Why the shift? Lenders — particularly in the office sector — are increasingly recognizing that the problems are structural, not temporary. Office CMBS delinquencies hit a record 12.34% in January 2026, the highest level since 2000. Only 11% of office CMBS loans maturing in a recent month were paid off in full. Hybrid work has permanently reduced demand for traditional office space in many markets, dragging down values and rents in cities from Portland to Chicago to Denver.
For borrowers who took on floating-rate debt during the low-rate era, the math is simply punishing. Refinancing costs remain 300 or more basis points higher than original loan terms. Property values have declined. And lenders who once patiently waited are now moving toward enforcement.
What Happens Next: Workouts, Sales, and Defaults
With extensions becoming harder to obtain, borrowers now face a narrowing set of options: refinance at significantly higher costs, bring in fresh equity capital to recapitalize, sell the asset — often at a steep discount — or risk default and foreclosure.
The distressed asset pipeline reflects this pressure. In Q3 2025, total distressed CRE volume reached $126.6 billion, up 18% year over year, with multifamily alone accounting for $22.8 billion of that total. The multifamily distress story is somewhat different from office — it is driven less by structural demand collapse and more by the collision of peak-era purchase prices, floating-rate debt, and moderating rent growth.
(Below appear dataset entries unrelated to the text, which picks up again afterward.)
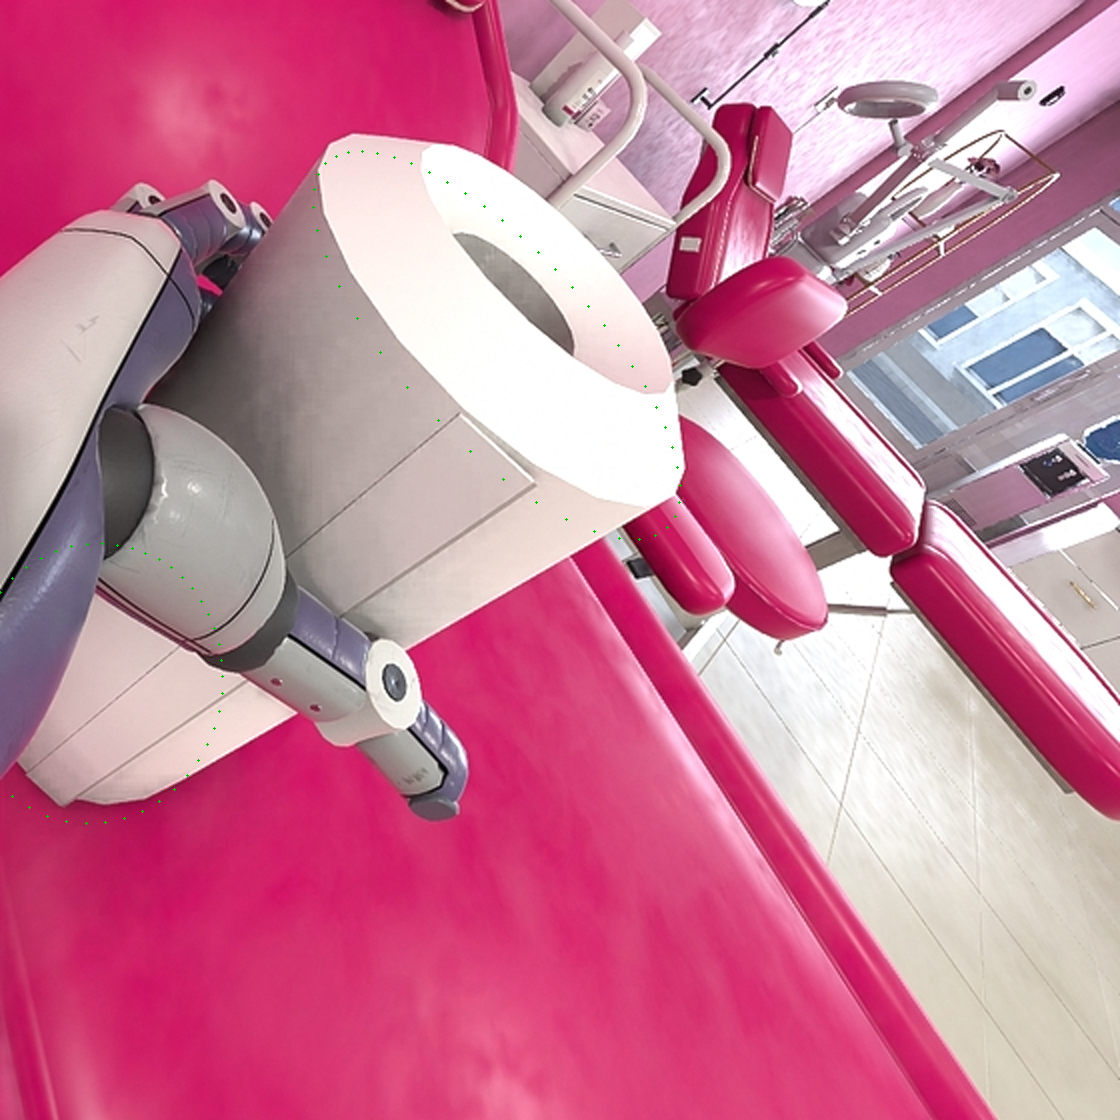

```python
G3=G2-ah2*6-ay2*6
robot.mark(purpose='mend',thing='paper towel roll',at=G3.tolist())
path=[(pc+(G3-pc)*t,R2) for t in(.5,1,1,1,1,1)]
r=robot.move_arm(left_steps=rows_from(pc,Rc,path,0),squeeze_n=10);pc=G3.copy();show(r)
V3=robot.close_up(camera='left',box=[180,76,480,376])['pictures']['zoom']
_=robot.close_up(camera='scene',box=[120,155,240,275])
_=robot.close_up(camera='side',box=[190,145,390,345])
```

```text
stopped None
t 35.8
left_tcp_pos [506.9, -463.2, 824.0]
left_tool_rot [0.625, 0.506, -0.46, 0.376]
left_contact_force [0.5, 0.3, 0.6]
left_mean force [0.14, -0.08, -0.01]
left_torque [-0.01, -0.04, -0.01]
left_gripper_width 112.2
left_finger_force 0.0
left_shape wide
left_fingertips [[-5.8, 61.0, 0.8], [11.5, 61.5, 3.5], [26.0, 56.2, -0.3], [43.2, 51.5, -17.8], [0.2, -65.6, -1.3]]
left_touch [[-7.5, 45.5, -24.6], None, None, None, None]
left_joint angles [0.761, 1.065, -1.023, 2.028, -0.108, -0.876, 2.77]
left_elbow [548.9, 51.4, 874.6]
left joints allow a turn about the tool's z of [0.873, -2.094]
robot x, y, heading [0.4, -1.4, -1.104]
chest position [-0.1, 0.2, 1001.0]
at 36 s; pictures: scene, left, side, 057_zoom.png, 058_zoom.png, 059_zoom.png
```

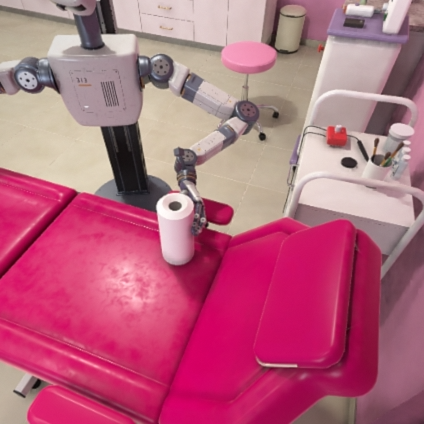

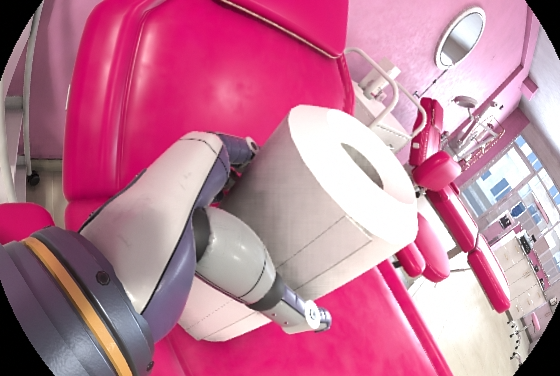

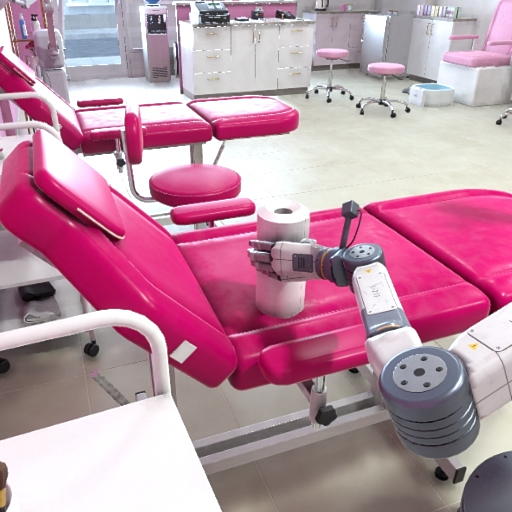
Delinquency rates in the sector reached 7.12% by late 2025, the highest since 2015.
For lenders, the new posture is enforcement over patience. As one industry headline put it this week, "easy extensions are disappearing as office and multifamily owners face higher rates, tougher refinancing, and new workout strategies." Banks that spent 2023 and 2024 quietly modifying loans — particularly smaller regional banks, which saw a 217% spike in CRE loan modifications in 2024 — are now approaching the practical limits of how long they can continue that strategy without regulatory scrutiny and capital concerns.
A Price Discovery Moment
There is a silver lining buried in all of this, though it depends heavily on which side of the table you are sitting on.
For investors and opportunistic buyers, 2026 is shaping up to be the price discovery year the market has been waiting for. Distressed sales and forced dispositions tend to establish new market benchmarks — and with more than $125 billion in distressed assets in the pipeline, there will be no shortage of opportunities for well-capitalized buyers willing to do the work.
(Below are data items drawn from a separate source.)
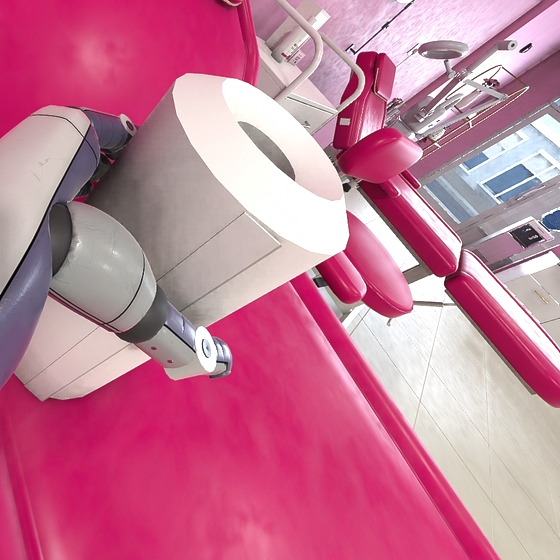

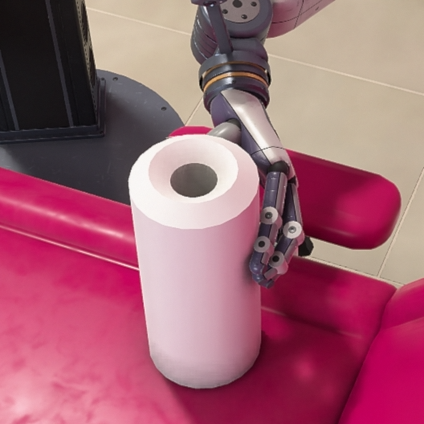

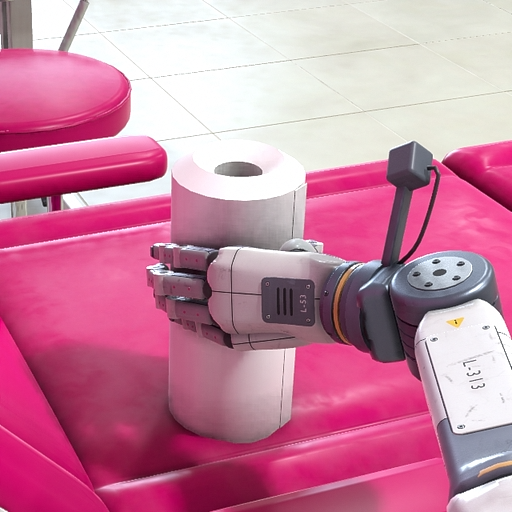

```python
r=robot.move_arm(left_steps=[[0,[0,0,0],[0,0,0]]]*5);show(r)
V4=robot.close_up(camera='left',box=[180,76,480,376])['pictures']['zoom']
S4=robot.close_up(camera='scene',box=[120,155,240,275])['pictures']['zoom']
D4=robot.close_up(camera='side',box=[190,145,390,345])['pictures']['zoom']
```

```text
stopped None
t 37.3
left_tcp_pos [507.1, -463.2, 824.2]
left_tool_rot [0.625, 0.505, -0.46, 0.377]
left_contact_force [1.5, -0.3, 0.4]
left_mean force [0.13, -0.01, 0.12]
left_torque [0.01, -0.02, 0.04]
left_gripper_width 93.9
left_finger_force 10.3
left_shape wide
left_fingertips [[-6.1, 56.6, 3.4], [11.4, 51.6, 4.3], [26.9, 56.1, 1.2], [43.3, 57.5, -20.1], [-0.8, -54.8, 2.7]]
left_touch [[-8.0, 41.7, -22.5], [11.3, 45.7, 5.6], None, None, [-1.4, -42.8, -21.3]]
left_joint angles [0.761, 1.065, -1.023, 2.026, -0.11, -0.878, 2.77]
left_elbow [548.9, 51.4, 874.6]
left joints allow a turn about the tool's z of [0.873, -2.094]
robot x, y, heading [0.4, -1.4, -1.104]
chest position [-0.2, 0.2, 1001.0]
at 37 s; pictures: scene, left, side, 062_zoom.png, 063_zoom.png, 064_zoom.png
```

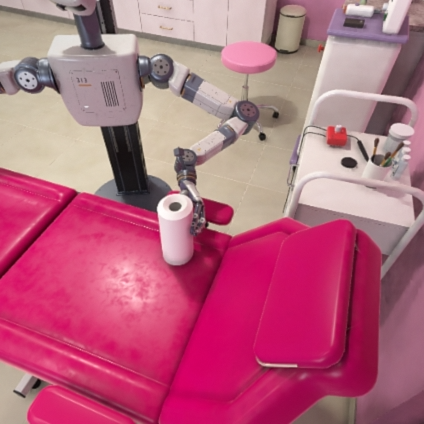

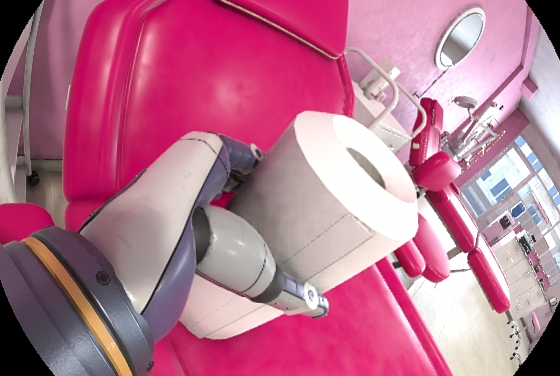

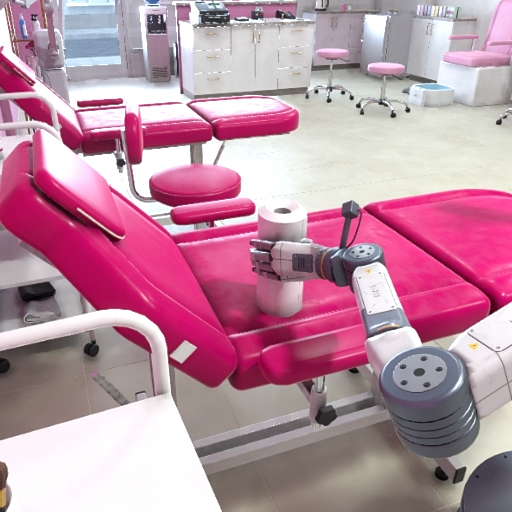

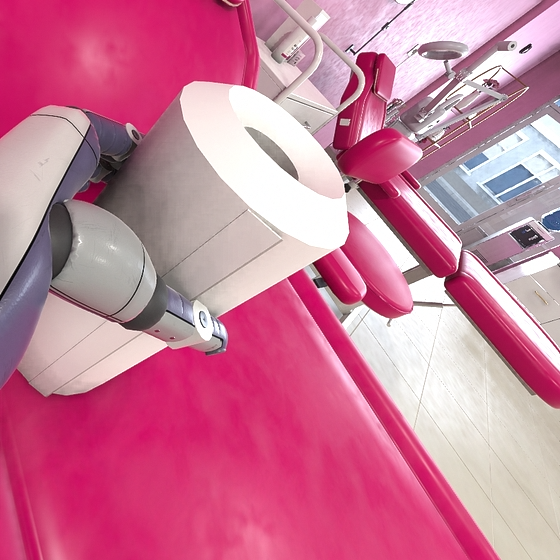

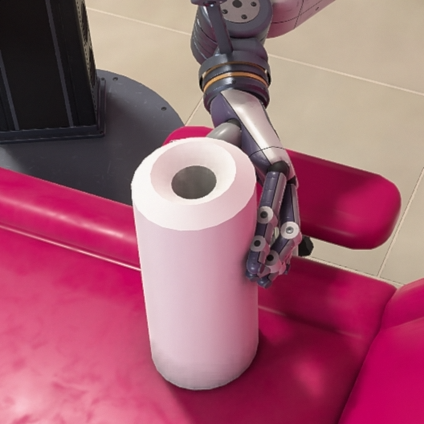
For lenders, the workout strategies are evolving. Banks and private credit providers are increasingly collaborating rather than competing — banks supplying note-on-note financing and A-notes while private credit fills execution gaps for transitional business plans. Private lenders now account for 34% of construction financing, up from roughly 9% in the post-GFC era.
For borrowers, the calculus is harder. Those who can demonstrate strong cash flow, creditworthy tenants, and a credible path to stabilization will find willing lenders. Those who cannot will face a reckoning that "extend and pretend" can no longer defer.
The Bottom Line
The commercial real estate market spent four years treating a structural problem like a temporary one. Rates were supposed to fall faster. Remote work was supposed to reverse. Values were supposed to bounce back. Some of that happened — partially. But not enough, and not fast enough, for hundreds of billions of dollars in loans that are now past due or approaching maturity with no clear exit.
The patience phase is over. What comes next — for borrowers, lenders, and investors alike — is the reckoning the market has been postponing since 2022.
This blog is intended for informational purposes only and does not constitute investment or legal advice.